Thanks to digital TV, the Internet and mobility, it's easier today to describe what the TV advertising market isn't. That would be a staid, safe place where advertisers buy 30- and 60-second commercial spots that their agencies cleverly fill with brand-reinforcing content and place on network shows, where they are seen by a quantifiable number of potential customers.

“There is no question that the traditional ad model is changing and that the advertising industry in the States is undergoing a structural transition,” said George Shababb, chief operating officer for TNS Media Research. “This change is being brought about by the digital technologies.”

He and others point to three key factors that are driving change. First, there is the growing popularity of time-shifting via digital video recorders (DVRs), which enables consumers to easily view content at a later time and fast-forward through commercials. Second, more traditional TV content is now available on the Internet, both as streaming video and as episode downloads.

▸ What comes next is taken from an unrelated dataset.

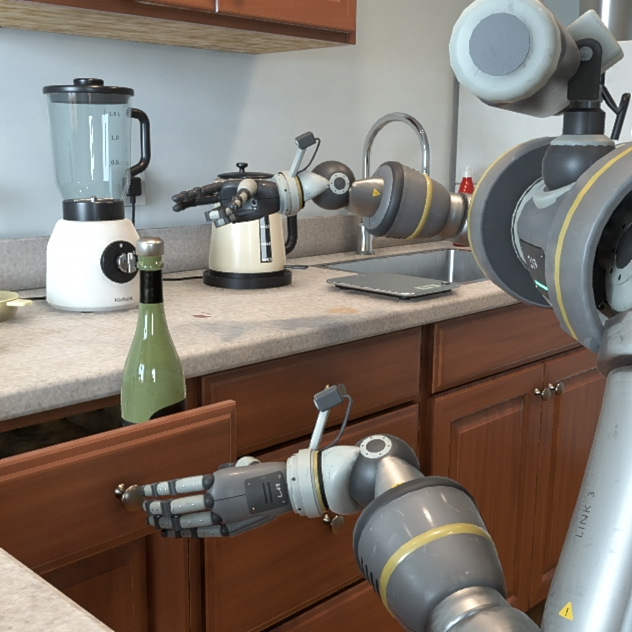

And third, there is the emergence of mobile media.

“With these changes, there is a tremendous amount of fragmentation going on in terms of the number of channels, in terms of the different ways in which ads can be formatted and the different ways in which they can be delivered,” Shababb said.

Telecom service providers are moving into this brave new world of advertising, hoping to generate new revenue streams to help replace the money that is draining out of their traditional voice business. They are bringing some of the changes with them via their IPTV and mobile TV platforms, but they also are going to have to cope with the constant change already roiling a multibillion-dollar advertising industry in search of new business models. To complicate the picture even further, IPTV is promising a new age of targeted ads that could deliver on a long-sought desire of the advertising industry to better focus its message.

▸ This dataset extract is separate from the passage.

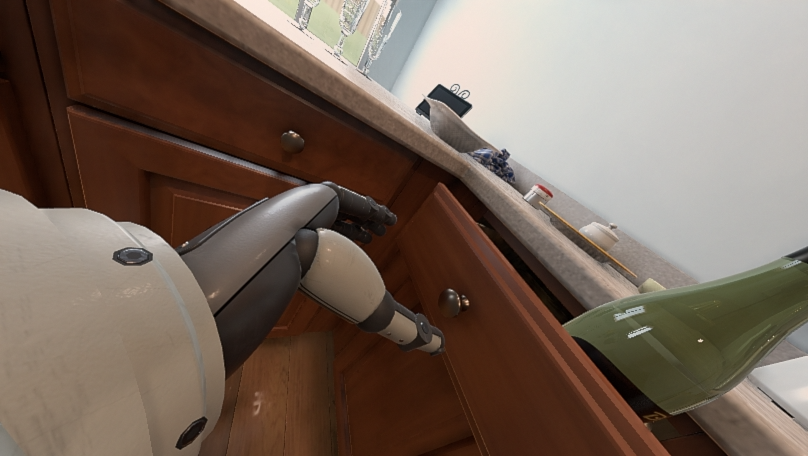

Given all the uncertainty and chaos around business models, however, many industry analysts remain skeptical that advertising revenues will amount to anything significant for IPTV players in the near-term.

“It continues to perplex me,” said Dan Taylor, analyst for Yankee Group. “Telcos talk about getting into the media business, and the two businesses they talk about are neither big nor as significant as their core business. Those two businesses are advertising, which for them is selling local spot ads — which was a $5.7 billion business last year — and selling personal subscriber data, which means they will be competing against 12 or so established companies that do nothing but external data today. Neither of these businesses approaches the volume of what telcos do today.”